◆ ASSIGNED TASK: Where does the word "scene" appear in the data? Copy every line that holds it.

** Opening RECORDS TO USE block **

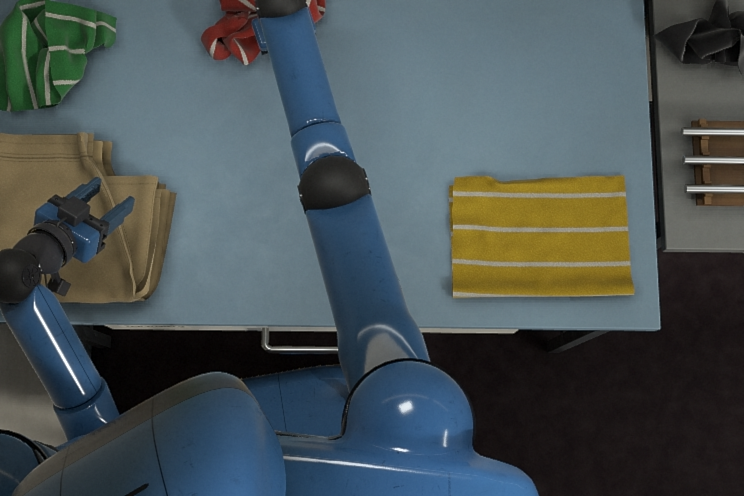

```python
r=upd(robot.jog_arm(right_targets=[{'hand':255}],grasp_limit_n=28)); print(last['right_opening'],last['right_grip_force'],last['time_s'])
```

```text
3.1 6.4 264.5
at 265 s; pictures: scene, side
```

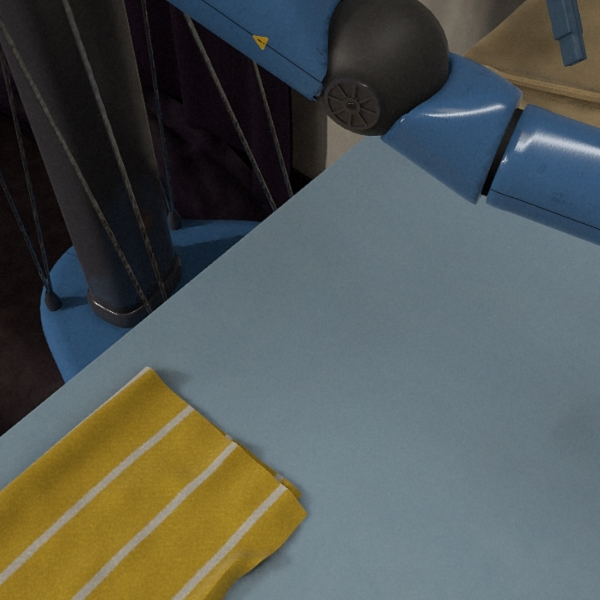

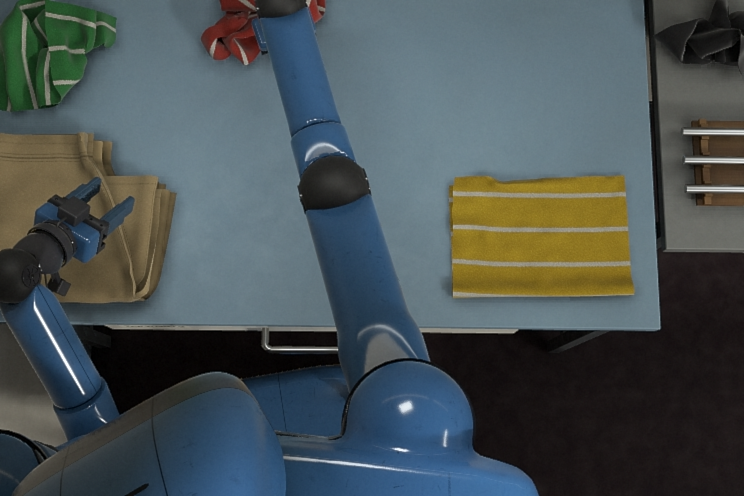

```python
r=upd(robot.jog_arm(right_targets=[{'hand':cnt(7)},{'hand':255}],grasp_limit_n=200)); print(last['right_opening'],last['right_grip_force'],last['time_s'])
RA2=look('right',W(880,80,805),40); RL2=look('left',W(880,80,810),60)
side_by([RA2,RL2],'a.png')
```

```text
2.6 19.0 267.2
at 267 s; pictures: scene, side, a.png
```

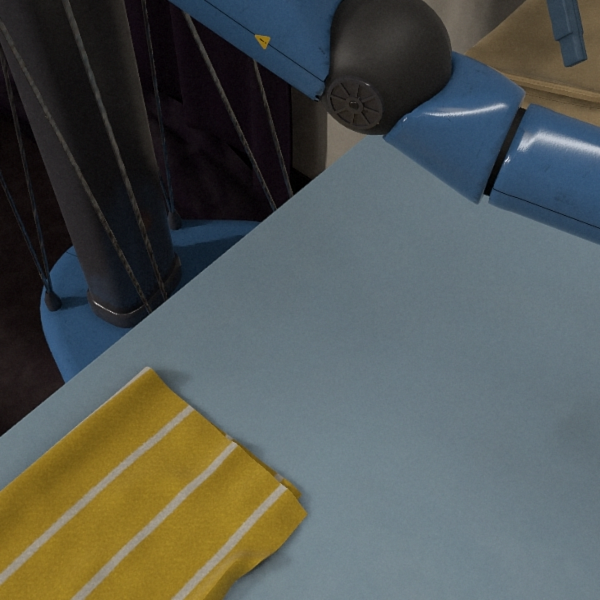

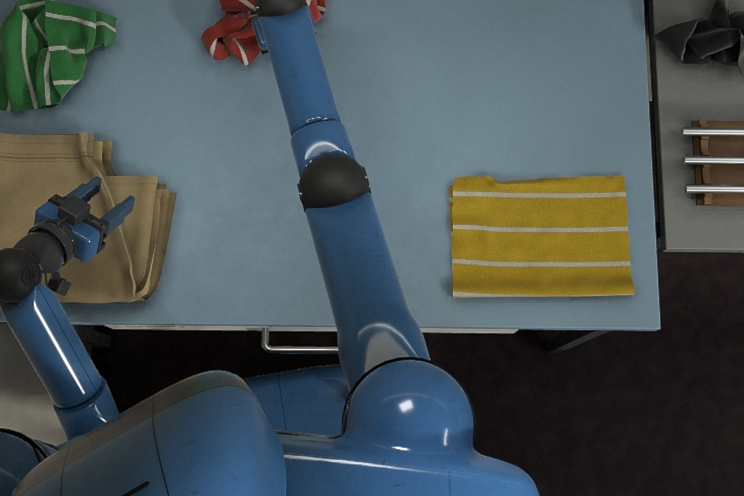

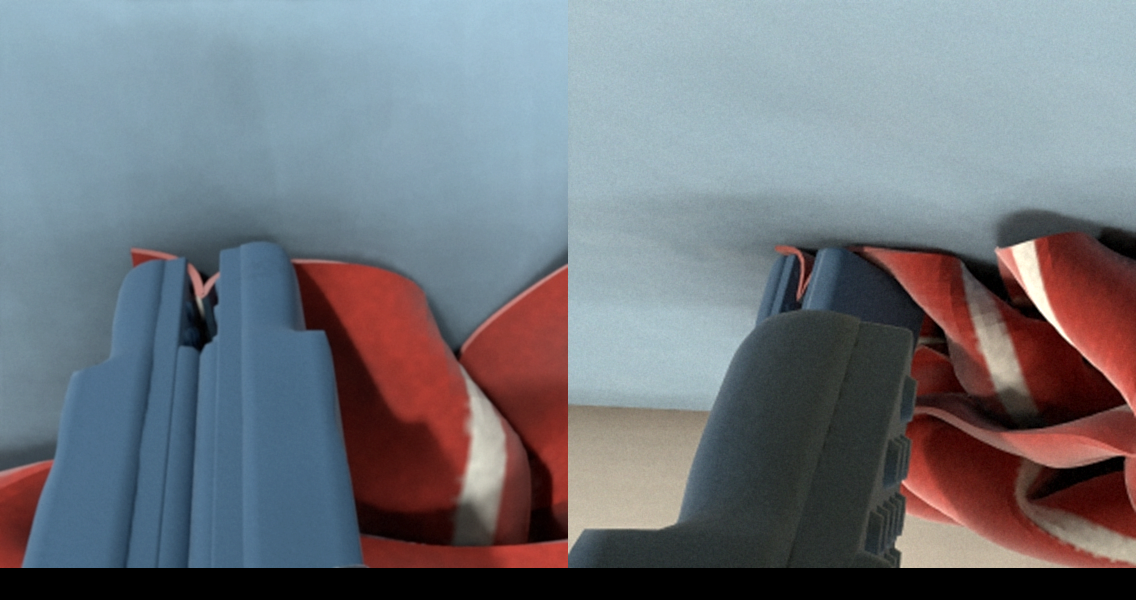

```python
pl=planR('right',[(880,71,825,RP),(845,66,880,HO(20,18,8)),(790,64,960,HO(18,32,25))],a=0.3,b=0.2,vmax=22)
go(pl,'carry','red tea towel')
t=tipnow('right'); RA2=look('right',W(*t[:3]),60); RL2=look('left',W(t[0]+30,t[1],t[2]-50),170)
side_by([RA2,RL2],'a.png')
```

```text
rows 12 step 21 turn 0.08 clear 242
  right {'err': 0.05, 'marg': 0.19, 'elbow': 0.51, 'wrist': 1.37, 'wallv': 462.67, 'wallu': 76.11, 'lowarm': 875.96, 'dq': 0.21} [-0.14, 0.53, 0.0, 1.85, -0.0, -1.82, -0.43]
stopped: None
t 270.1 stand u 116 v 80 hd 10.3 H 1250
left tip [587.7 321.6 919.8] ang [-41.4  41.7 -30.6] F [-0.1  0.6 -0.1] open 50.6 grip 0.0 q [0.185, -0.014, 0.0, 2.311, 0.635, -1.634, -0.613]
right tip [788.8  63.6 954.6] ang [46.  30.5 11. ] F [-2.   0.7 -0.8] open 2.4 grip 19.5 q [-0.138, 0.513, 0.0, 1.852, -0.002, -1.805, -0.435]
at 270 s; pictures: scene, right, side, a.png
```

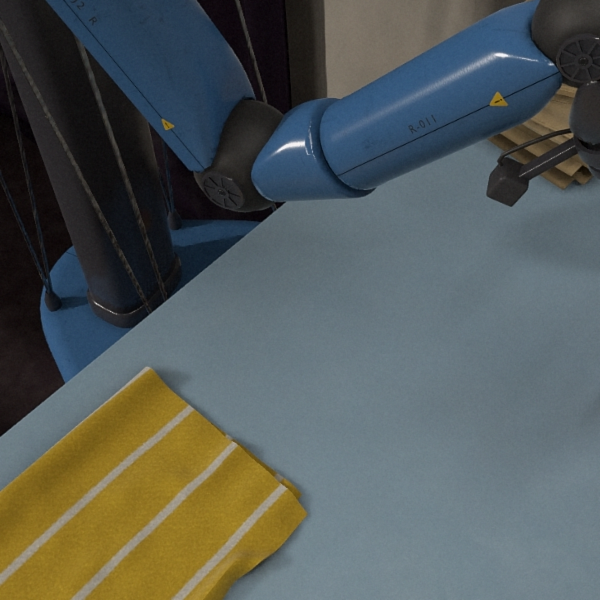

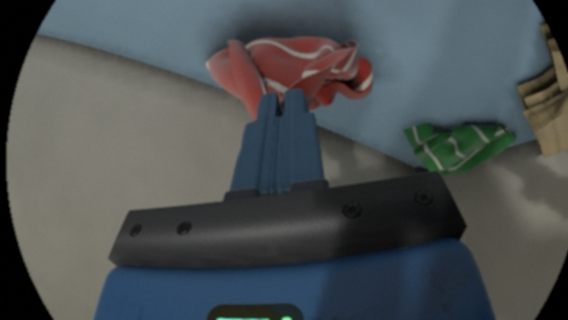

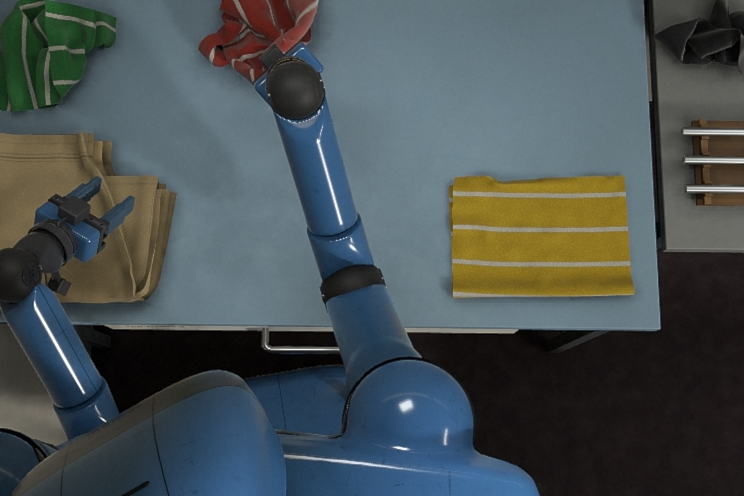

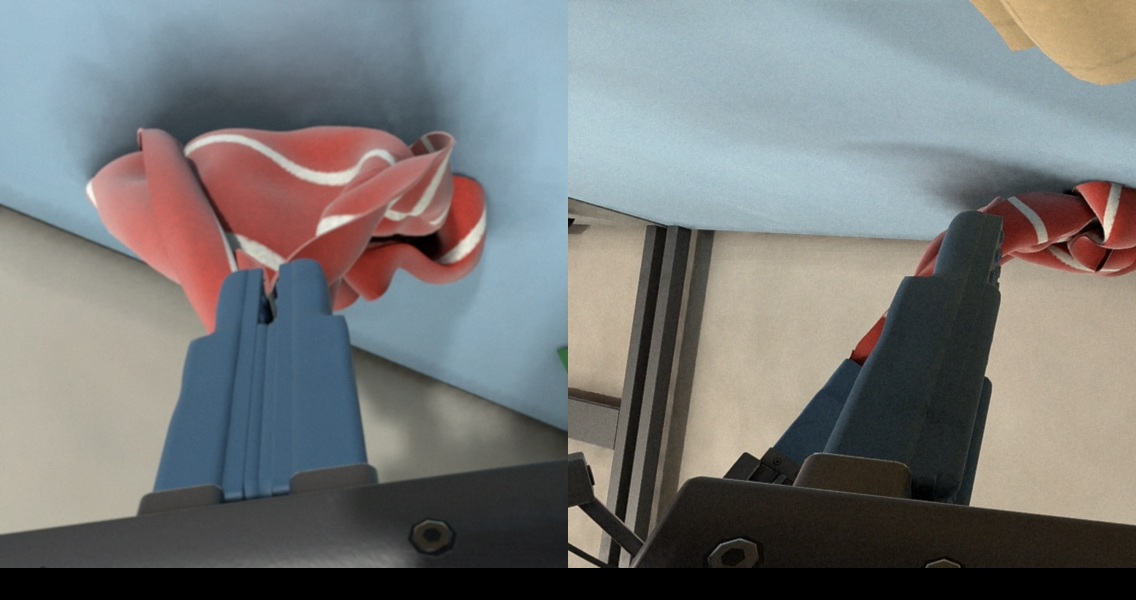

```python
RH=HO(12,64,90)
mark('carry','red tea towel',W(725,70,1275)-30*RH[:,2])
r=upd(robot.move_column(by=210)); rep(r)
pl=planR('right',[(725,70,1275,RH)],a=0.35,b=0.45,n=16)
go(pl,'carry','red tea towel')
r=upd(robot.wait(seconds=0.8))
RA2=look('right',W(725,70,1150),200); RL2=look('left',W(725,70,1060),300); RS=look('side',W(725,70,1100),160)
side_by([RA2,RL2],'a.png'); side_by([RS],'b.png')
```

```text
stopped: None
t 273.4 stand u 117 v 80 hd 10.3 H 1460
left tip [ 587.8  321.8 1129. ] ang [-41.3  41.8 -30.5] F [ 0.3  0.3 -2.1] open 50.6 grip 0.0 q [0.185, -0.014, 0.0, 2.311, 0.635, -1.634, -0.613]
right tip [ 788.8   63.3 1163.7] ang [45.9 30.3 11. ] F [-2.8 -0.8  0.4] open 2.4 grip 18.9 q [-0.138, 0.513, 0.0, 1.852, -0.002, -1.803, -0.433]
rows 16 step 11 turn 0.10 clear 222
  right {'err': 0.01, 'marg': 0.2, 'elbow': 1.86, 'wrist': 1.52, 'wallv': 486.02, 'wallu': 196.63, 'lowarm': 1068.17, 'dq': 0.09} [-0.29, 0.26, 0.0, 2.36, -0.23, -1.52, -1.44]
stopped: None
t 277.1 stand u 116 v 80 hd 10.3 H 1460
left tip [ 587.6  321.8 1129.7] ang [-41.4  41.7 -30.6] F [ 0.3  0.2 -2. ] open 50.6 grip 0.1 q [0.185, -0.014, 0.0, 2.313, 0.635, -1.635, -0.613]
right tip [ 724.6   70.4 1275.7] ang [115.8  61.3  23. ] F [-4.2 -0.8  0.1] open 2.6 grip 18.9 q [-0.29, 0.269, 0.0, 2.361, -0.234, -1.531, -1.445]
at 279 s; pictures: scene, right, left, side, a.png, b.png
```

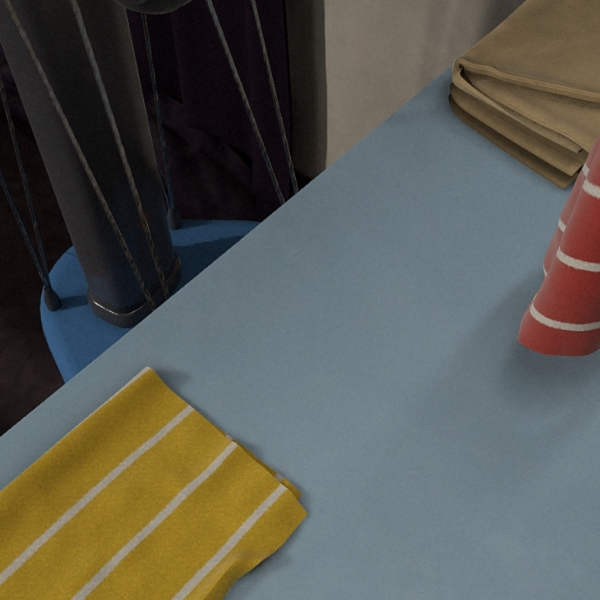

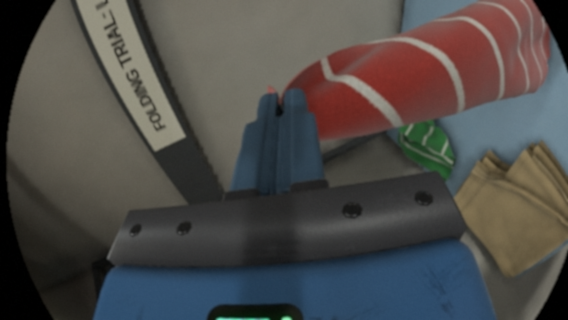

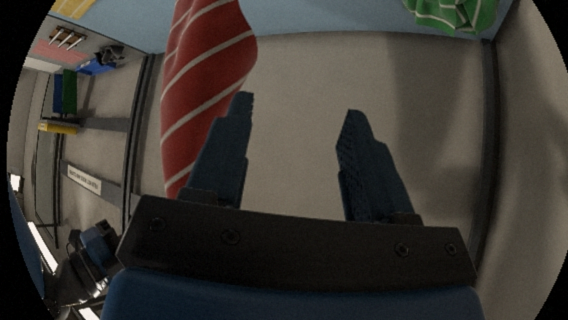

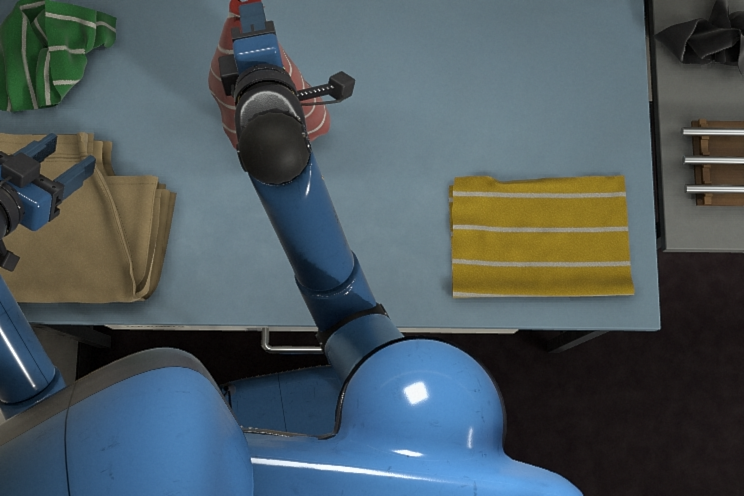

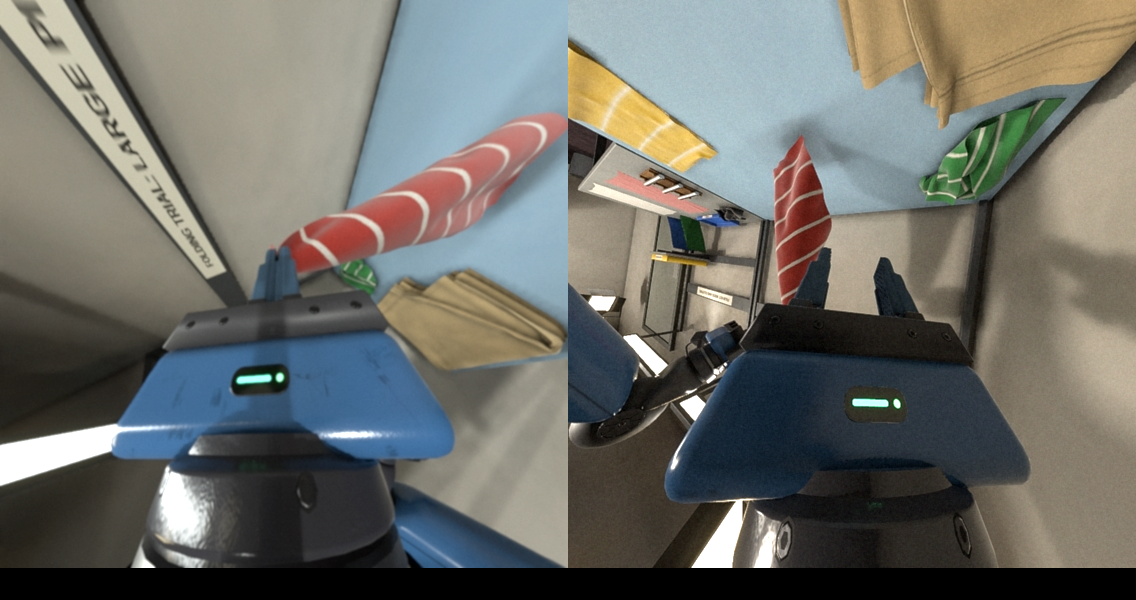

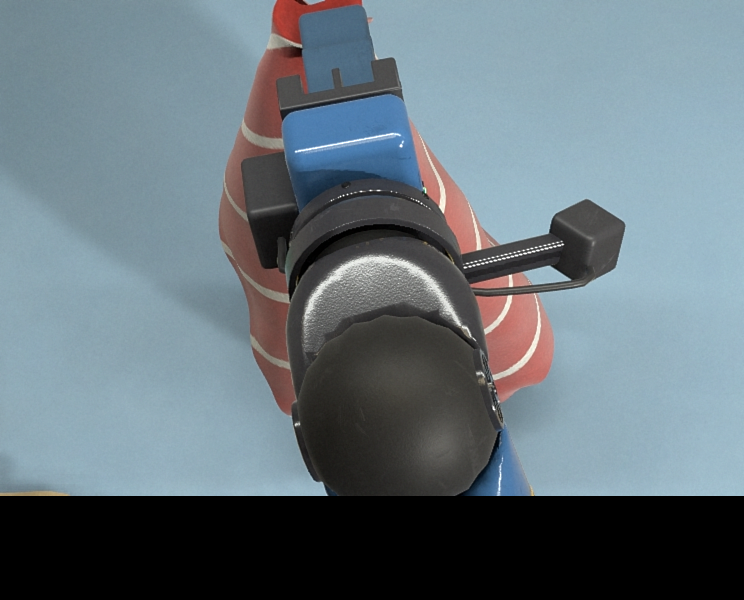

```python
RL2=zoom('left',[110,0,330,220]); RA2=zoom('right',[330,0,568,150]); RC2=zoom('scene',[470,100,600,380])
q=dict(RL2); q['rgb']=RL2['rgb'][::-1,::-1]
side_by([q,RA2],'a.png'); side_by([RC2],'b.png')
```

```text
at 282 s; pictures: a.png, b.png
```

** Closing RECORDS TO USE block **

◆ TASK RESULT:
at 265 s; pictures: scene, side
at 267 s; pictures: scene, side, a.png
at 270 s; pictures: scene, right, side, a.png
at 279 s; pictures: scene, right, left, side, a.png, b.png
RL2=zoom('left',[110,0,330,220]); RA2=zoom('right',[330,0,568,150]); RC2=zoom('scene',[470,100,600,380])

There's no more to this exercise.